Entrò in cucina e vide il tavolo apparecchiato per la colazione, solo per lei, di fianco alla tazza una rosa e un biglietto con il suo nome
Sentì la terra franarle sotto i piedi, non riusciva a capire le proprie sensazioni, era sposata con Walter da dieci anni, vivevano in una meravigliosa villa sulle colline parmensi, il lavoro di suo marito e un’eredità che lui aveva ricevuto, permetteva loro di vivere come volevano, avevano tutto, mancava solo un figlio che non erano riusciti ad avere. Per questo motivo non riusciva a capire il senso di panico che si era impadronito di lei.
Si sedette e aprì il biglietto:
“Veronica, amore mio, il mio desiderio più grande è vederti felice, avrei voluto darti tutto, ma non ci sono riuscito, investimenti sbagliati e altre cose hanno consumato tutto, nel cercare di rimediare ho prelevato dei soldi dal fondo della ditta, Umberto se ne è accorto e ha minacciato di denunciarmi, l’unico modo per fermarlo è il tuo corpo, la paura del disonore mi ha costretto a fare una cosa che ora mi fa più male che vedere il mio nome infangato, ho firmato un foglio dove dichiaro che il mio debito sarà pagato da te.
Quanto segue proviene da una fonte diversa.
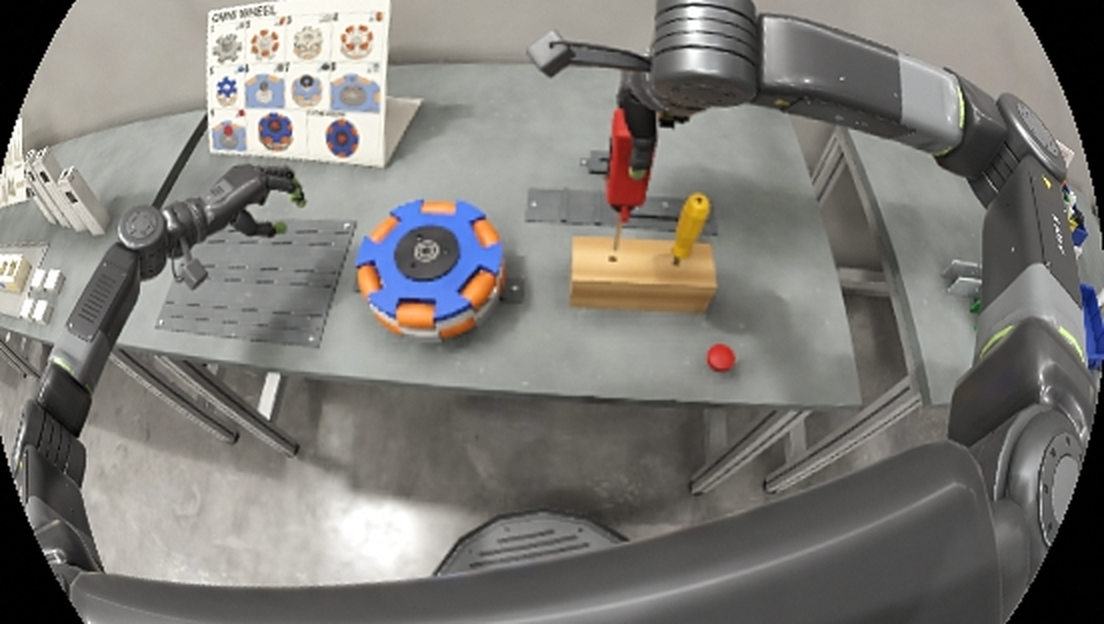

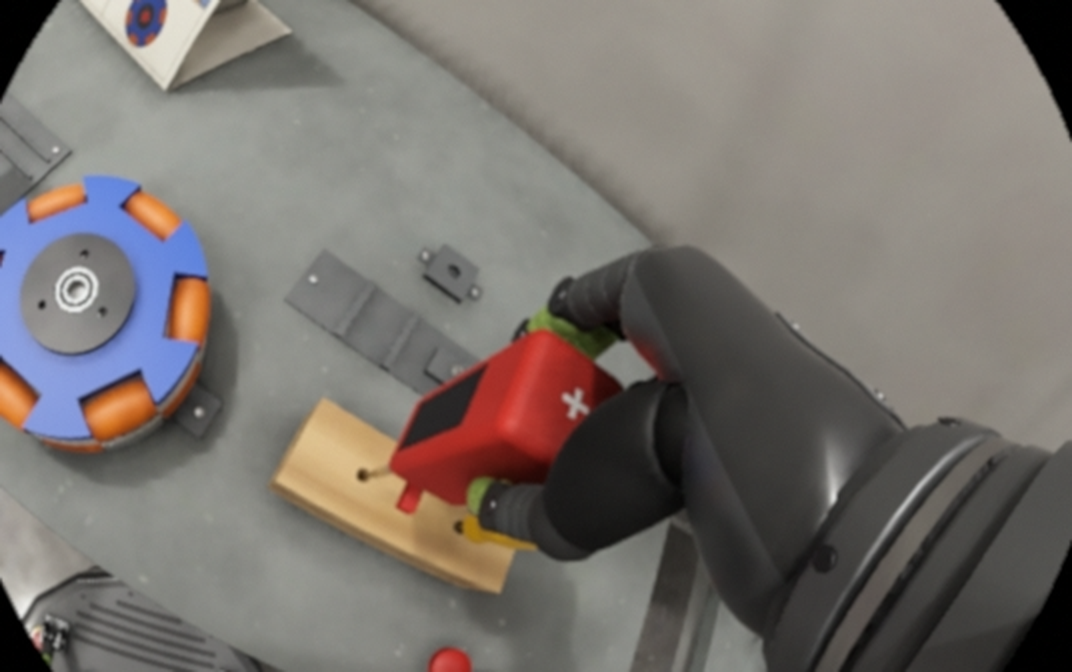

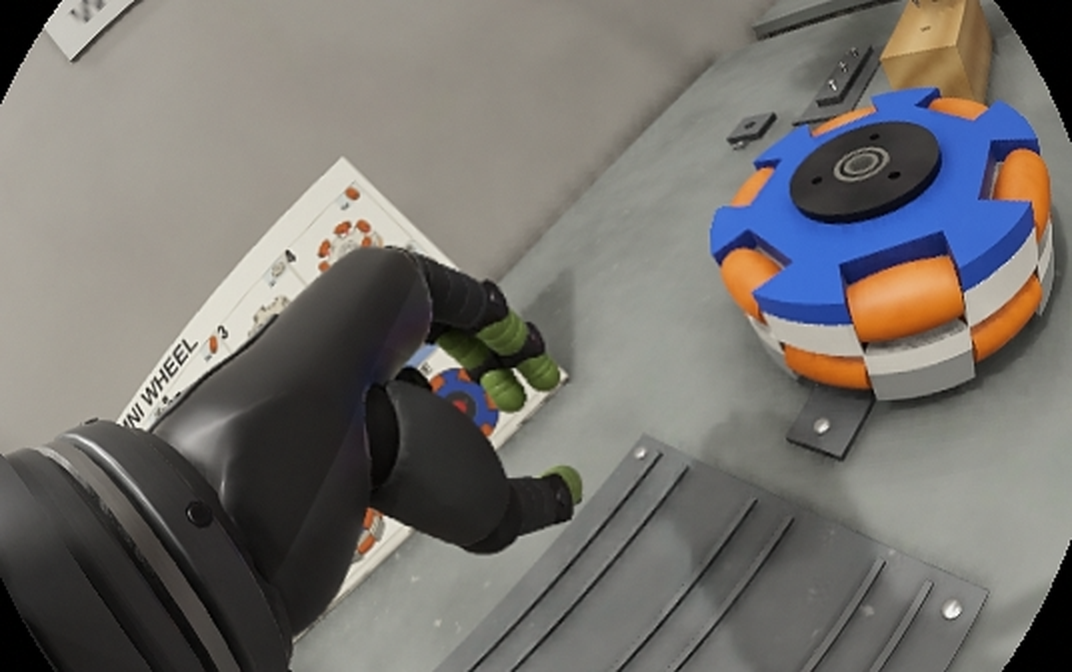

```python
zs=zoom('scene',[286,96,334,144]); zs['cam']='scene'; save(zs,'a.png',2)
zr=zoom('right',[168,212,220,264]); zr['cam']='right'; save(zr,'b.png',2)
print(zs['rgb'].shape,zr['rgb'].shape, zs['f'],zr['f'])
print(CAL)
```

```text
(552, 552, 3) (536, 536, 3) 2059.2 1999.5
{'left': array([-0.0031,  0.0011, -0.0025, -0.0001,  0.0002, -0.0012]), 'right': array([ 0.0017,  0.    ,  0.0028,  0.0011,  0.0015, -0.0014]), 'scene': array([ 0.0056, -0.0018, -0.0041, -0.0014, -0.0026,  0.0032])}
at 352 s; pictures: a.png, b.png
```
Mi vergogno immensamente, ma ormai l’ho fatto, ho pensato che forse per te non dovrebbe essere così difficile, ti ho conosciuto in un night club. Perdonami se puoi, io non ci riesco, per questo non mi vedrai più.
Addio amore mio.
Walter”
Veronica lesse e rilesse quelle poche righe, senza riuscire a credere a ciò che lui aveva scritto, sicuramente era uno scherzo, di pessimo gusto, ma uno scherzo. Lo chiamò al cellulare ma non ricevette risposta, decise di cercarlo in ditta:
«Buongiorno, sono la signora Ferroni, potrei parlare con mio marito.»
«Mi dispiace ma non è ancora arrivato, se vuole le passo il signor Umberto…»
«No grazie, richiamo io più tardi.»
Non voleva parlare con Umberto prima di aver capito bene cos’era successo.
Rilesse il biglietto: “Investimenti sbagliati e altre cose hanno consumato tutto”.
Tutto cosa? Il suo patrimonio? Non avevano più soldi? Ma se le aveva regalato un’auto costosissima solo pochi mesi prima, il giorno del suo trentasettesimo compleanno. “Nel cercare di rimediare ho prelevato dei soldi dal fondo della ditta”.
Perché non ne aveva parlato con lei? Avrebbero potuto vendere l’auto, la casa, la barca, lei aveva dei soldi, avrebbe potuto darglieli.
“Ho firmato un foglio dove dichiaro che il mio debito sarà pagato da te”. Per pagare i debiti sarebbe dovuta andare a letto con Umberto? Una persona viscida e immorale. Walter non poteva volere questo. Non se l’amava. Se veramente l’amava allora perché aveva scritto: “Per te non dovrebbe essere così difficile, ti ho conosciuto in un night”. Era vero, si erano conosciuti in un Night Club, ma lei stava servendo al bar, non era una escort, non aveva mai venduto il suo corpo. Quando gli aveva chiesto di non parlare del passato, era solo perché non voleva parlare della sua famiglia, non aveva mai pensato che lui l’avesse reputata una prostituta. Doveva essere uno scherzo, sì, sicuramente era uno scherzo, lui l’amava, non poteva essere vero. Doveva capire, fece colazione, si preparò e uscì di casa per raggiungere la ditta del marito.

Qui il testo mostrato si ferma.